Ces types de matériaux sont particulièrement intéressants pour les applications spatiales. Nous serions ravis de lancer une charge utile composée de matériaux simples, puis de faire en sorte que ces matériaux s’assemblent – et se réassemblent – dans l’espace. Cela éviterait les défis liés aux tests et à la mise à l’épreuve des lancements de grandes structures complexes, comme les habitats et télescopeset donnez-nous la flexibilité de modifier ces structures si les besoins de la mission sont mis à jour.
Un type prometteur de métamatériau est connu sous le nom de réseau totimorphe. L’élément de base de ce réseau est une structure triangulaire. D’un côté se trouve une poutre fixe avec une rotule au centre. Un bras se fixe à cette rotule et l’autre extrémité du bras est fixée aux extrémités de la poutre fixe avec deux ressorts.

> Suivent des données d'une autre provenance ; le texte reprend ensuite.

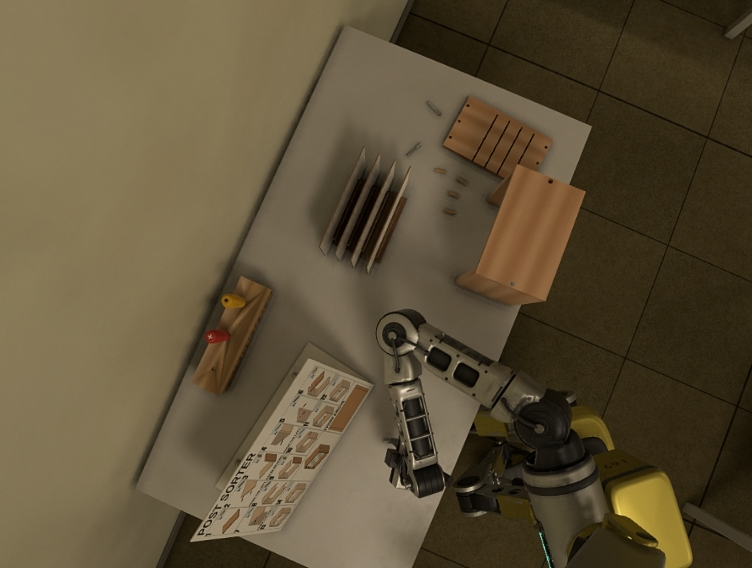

Lorsque plusieurs de ces formes sont attachées ensemble, la structure résultante peut se transformer en une grande variété de formes et de structures, le tout avec un apport très minimal. Cela confère au réseau totimorphe une incroyable flexibilité.

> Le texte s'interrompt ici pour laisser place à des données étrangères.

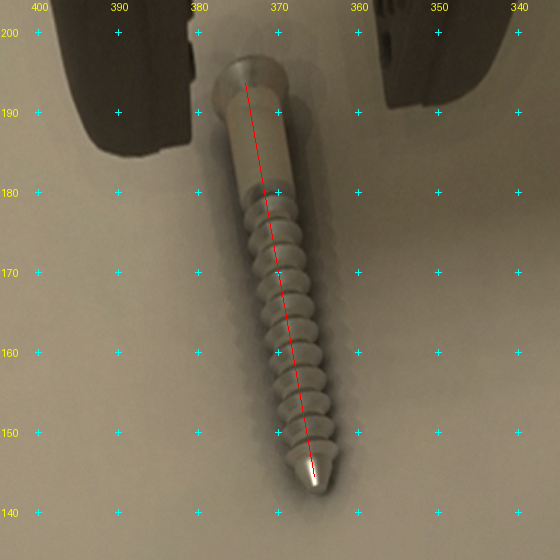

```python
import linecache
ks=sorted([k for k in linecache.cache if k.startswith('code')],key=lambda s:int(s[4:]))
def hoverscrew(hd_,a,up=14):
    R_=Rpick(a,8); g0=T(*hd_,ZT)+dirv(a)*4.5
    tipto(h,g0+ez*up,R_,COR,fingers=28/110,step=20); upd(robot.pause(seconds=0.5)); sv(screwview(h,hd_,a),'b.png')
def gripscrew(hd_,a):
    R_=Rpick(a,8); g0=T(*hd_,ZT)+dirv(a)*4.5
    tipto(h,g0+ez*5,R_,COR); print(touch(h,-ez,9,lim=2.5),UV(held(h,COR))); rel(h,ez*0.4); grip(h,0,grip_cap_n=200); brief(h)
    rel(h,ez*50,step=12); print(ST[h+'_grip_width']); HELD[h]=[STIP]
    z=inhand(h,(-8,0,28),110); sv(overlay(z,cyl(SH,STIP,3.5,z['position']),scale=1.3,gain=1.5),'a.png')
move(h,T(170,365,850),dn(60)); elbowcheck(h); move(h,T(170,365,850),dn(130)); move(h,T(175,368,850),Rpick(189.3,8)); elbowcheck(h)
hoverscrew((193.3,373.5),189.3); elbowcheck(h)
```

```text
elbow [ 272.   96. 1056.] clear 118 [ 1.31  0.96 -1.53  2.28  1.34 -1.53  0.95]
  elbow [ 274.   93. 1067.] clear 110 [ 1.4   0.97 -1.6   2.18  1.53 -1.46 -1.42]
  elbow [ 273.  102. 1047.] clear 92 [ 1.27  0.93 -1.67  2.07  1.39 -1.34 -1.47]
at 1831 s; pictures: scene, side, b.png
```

Dans un article récentles scientifiques de l’équipe des concepts avancés de l’Agence spatiale européenne ont fait un grand pas en avant en faisant passer les réseaux totimorphes d’une idée hypothétique à des applications pratiques. Une question majeure concernant ces treillis était de savoir comment reconfigurer une grande structure dans une autre forme sans que le treillis ne s’emmêle et comment accomplir cette transformation aussi efficacement que possible.

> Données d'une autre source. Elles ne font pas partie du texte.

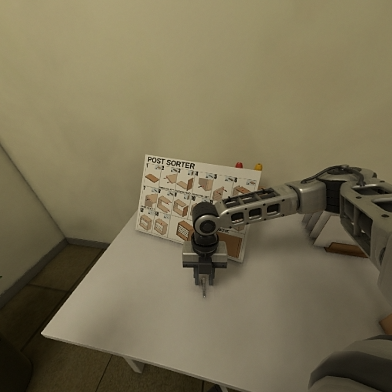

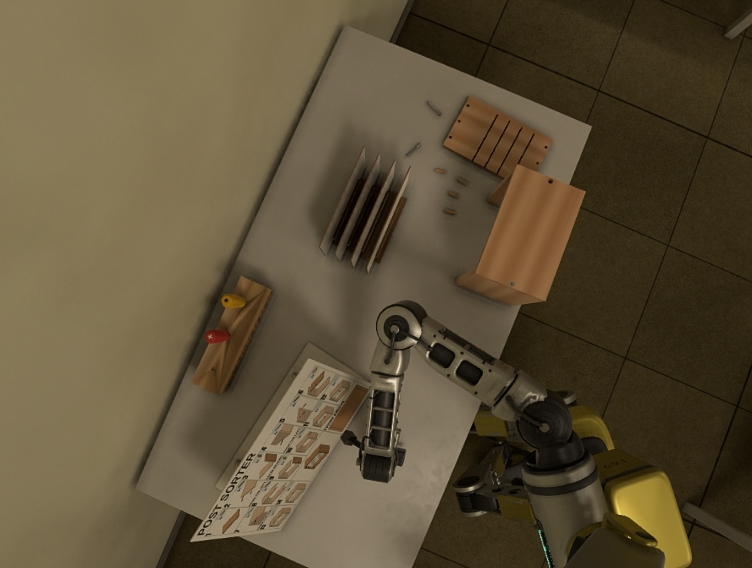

Les chercheurs ont développé une simulation informatique de réseaux totimorphes et ont découvert comment optimiser la transformation d’une forme en une autre.
Ils ont présenté leur nouvelle technique avec deux exemples. Dans le premier cas, ils ont conçu une structure d’habitat simple qui pouvait modifier sa forme et sa rigidité. Les futurs explorateurs de l’espace pourraient déployer le même type de matériel pour construire divers modules d’habitat. Ces modules conserveraient leur forme jusqu’à ce qu’ils soient reprogrammés pour changer de forme et répondre à un autre besoin.
Dans le deuxième exemple, les chercheurs ont conçu un télescope spatial flexible. Avec des réseaux totimorphes, le télescope pourrait changer sa focale en adaptant la courbure de sa lentille. Cela permettrait le lancement d’un télescope unique et polyvalent, capable de s’adapter et de se réadapter pour fournir les stratégies d’observation optimales pour diverses cibles.
Ce travail est cependant encore préliminaire. Les réseaux totimorphes sont encore hypothétiques ; nous n’avons en fait aucun de ces matériaux que vous pourriez tenir entre vos mains, et encore moins intégrer dans des télescopes spatiaux. Mais cette recherche est cruciale pour faire avancer l’humanité dans l’espace. Le coût et la difficulté du lancement de matériaux dans l’espace signifient que nous avons besoin de structures flexibles et adaptables, peu coûteuses à lancer et faciles à déployer.
En nous inspirant de la nature et en étudiant les propriétés surprenantes des métamatériaux, nous nous rapprocherons peut-être de nos objectifs spatiaux futuristes.